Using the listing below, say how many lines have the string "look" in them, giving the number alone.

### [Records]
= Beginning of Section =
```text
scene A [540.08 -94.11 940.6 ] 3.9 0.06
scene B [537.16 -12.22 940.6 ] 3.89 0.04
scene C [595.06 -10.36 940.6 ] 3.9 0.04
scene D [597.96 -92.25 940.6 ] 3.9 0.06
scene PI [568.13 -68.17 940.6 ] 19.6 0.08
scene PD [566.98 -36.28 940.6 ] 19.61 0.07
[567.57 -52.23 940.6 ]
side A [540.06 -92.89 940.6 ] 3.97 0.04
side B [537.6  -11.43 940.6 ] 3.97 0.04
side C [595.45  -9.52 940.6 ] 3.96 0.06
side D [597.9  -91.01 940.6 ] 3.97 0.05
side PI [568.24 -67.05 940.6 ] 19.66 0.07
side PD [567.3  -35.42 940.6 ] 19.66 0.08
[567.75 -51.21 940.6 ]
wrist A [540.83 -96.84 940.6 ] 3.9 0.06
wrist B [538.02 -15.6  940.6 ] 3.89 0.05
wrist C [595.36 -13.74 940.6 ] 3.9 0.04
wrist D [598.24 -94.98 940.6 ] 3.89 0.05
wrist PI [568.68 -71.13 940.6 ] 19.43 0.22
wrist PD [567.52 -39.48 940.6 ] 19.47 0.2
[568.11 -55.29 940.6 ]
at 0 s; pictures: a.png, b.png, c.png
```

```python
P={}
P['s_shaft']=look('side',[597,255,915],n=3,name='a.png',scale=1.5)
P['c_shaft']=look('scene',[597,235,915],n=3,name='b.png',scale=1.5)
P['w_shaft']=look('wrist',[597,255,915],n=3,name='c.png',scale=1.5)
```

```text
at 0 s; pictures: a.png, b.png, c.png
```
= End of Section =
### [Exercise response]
3